Judging from The Times's refusal to correct past distinctions that muddy the debate on "Atlantic Yards," don't hold your breath waiting for a correction.
Atlantic Yards Report, The Times takes a look at the Municipal Art Society, but gets the Atlantic Yards angle wrong
Norman Oder's critique of the article goes into more detail:
Wait a second. The criticism of MAS's role on AY doesn't come so much from "committed preservationists" as Brooklyn activists like planner Ron Shiffman, who said the MAS critique "falls short because it avoids discussing the process issues and attempts to apply a design solution to a fundamentally flawed and ill-conceived plan."
And there's no such thing as "the redevelopment of Atlantic Yards," because AY was never developed in order to be redeveloped. Atlantic Yards is a project, not a place.
...
First, the MAS came significantly late to the Atlantic Yards debate, beginning in June 2006 as the project approached approval in the next six months.Then again, MAS did take the initiative by offering a sophisticated critique of urban planning issues, such as the function of open space, thus helping fill a vacuum in the discussion.

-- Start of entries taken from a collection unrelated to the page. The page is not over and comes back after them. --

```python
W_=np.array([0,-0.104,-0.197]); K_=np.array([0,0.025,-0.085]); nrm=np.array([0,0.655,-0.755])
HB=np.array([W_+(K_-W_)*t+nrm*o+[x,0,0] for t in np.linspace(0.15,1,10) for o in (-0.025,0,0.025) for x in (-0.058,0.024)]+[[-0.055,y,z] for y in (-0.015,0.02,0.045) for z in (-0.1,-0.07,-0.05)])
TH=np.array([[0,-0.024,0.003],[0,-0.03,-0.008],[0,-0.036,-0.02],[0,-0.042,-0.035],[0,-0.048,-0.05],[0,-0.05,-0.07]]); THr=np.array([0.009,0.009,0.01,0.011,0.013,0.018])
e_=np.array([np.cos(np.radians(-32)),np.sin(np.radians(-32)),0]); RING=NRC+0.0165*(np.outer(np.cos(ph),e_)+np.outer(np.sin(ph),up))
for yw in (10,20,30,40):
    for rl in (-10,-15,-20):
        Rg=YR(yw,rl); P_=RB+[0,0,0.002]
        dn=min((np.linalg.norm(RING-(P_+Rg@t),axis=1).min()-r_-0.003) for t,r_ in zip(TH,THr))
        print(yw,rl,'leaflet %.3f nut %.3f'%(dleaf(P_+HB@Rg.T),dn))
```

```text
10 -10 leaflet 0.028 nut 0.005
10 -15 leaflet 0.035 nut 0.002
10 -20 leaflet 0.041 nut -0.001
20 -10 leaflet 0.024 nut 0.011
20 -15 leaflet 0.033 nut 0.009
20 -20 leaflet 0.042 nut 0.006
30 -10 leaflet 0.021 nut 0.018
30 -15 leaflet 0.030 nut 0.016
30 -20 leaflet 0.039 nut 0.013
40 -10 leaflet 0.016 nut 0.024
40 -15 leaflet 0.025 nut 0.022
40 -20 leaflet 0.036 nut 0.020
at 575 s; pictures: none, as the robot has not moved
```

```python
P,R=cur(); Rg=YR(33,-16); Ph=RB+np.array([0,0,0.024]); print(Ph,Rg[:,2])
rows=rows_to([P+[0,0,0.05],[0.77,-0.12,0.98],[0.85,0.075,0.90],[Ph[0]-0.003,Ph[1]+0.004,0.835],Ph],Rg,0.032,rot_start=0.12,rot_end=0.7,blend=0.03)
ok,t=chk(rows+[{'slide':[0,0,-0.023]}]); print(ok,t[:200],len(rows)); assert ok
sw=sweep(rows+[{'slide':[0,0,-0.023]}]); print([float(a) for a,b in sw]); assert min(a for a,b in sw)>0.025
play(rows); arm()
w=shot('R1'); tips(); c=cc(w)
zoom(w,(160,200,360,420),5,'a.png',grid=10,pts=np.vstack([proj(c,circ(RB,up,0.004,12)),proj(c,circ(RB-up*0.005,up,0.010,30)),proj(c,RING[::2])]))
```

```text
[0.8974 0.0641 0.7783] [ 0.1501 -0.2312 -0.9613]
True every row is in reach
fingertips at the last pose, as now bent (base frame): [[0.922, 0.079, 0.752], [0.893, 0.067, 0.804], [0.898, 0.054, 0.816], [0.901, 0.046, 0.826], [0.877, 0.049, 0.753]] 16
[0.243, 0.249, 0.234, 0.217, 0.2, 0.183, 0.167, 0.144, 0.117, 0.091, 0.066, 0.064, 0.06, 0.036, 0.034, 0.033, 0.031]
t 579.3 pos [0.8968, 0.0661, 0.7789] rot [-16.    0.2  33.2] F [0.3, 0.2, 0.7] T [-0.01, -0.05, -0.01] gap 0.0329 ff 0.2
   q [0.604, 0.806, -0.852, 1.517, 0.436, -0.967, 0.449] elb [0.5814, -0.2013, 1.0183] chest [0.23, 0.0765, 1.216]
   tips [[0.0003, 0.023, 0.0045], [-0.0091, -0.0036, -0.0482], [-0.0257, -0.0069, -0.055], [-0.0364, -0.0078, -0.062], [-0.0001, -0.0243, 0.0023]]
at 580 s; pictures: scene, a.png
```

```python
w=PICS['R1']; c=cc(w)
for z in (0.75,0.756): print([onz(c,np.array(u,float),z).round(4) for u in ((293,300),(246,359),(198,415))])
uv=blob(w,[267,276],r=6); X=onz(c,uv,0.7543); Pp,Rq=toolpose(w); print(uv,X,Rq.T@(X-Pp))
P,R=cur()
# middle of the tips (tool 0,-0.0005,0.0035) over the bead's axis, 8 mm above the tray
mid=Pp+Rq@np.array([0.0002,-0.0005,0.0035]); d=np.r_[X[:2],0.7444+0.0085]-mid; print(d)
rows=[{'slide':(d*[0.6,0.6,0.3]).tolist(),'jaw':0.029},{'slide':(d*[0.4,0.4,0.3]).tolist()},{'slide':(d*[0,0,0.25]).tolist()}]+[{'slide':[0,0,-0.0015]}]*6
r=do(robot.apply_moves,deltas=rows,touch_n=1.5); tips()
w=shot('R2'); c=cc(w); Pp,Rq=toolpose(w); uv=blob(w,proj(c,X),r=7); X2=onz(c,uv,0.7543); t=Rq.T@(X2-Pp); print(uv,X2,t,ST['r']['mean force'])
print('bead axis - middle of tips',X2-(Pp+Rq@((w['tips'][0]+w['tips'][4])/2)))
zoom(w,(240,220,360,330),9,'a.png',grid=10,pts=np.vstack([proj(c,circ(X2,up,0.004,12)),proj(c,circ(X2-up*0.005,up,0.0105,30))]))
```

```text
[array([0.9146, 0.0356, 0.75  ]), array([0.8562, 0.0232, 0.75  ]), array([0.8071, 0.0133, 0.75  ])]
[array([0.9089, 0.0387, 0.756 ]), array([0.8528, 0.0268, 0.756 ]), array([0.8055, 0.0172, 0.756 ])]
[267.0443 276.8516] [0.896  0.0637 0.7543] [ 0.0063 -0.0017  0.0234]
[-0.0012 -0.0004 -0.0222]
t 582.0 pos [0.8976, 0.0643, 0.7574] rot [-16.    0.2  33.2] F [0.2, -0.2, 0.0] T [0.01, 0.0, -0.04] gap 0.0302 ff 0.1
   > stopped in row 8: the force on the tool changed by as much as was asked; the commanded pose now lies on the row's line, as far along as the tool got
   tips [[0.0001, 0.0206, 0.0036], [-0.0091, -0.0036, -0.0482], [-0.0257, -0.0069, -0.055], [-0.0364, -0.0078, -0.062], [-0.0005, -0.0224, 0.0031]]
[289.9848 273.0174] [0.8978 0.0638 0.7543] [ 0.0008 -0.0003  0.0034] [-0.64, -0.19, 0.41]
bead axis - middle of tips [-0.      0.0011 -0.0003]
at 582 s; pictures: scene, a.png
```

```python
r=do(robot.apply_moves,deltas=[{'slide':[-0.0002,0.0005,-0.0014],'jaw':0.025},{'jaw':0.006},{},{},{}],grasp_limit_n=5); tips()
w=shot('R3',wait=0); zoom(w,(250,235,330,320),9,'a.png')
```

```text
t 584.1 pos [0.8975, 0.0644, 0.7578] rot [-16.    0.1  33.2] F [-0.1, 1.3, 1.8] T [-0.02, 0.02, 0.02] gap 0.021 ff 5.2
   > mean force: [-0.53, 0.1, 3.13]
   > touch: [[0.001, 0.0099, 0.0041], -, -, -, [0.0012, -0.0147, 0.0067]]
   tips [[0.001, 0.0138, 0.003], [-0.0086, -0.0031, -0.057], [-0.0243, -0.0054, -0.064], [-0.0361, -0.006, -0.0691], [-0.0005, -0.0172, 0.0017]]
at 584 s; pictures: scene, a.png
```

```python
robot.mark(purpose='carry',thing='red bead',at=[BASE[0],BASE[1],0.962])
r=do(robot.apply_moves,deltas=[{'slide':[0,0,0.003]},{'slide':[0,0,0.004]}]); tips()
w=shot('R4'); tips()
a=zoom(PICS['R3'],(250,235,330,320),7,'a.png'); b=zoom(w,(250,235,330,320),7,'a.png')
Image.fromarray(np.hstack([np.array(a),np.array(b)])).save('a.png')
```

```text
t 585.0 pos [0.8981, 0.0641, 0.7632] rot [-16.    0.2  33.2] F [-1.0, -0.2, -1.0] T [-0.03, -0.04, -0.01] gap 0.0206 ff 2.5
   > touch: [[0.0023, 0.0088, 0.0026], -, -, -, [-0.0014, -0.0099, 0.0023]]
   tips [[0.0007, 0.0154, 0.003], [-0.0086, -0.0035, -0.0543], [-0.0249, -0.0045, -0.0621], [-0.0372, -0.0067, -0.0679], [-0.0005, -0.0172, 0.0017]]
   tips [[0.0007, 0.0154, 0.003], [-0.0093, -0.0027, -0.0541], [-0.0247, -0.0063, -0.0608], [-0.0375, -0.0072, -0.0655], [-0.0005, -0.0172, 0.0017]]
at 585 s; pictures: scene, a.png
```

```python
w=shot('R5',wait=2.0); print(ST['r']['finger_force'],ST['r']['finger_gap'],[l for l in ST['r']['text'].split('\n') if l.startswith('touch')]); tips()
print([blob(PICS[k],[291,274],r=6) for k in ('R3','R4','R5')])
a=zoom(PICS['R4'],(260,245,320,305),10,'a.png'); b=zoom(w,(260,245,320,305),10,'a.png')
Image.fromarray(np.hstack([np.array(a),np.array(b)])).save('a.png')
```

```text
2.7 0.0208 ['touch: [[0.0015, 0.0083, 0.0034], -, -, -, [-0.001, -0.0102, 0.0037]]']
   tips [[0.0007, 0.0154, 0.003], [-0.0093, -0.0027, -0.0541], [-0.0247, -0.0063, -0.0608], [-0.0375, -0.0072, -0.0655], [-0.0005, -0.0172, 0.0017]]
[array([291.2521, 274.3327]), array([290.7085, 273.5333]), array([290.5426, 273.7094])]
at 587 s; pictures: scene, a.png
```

However, additional streets were a feature of the UNITY plan alternative, announced more than 18 months earlier. And, while criticizing superblocks, MAS accepted a superblock for the arena.
[For MAS,] Atlantic Yards has never been an issue of development versus no development; the issue was whether pragmatism versus principle, whether better future process could redeem past bad process.
MAS, by forming BrooklynSpeaks, gave that a shot, but now many of the groups in BrooklynSpeaks have gone to court, in recognition that their "mend it don't end it" strategy got them nowhere with the state and the developer.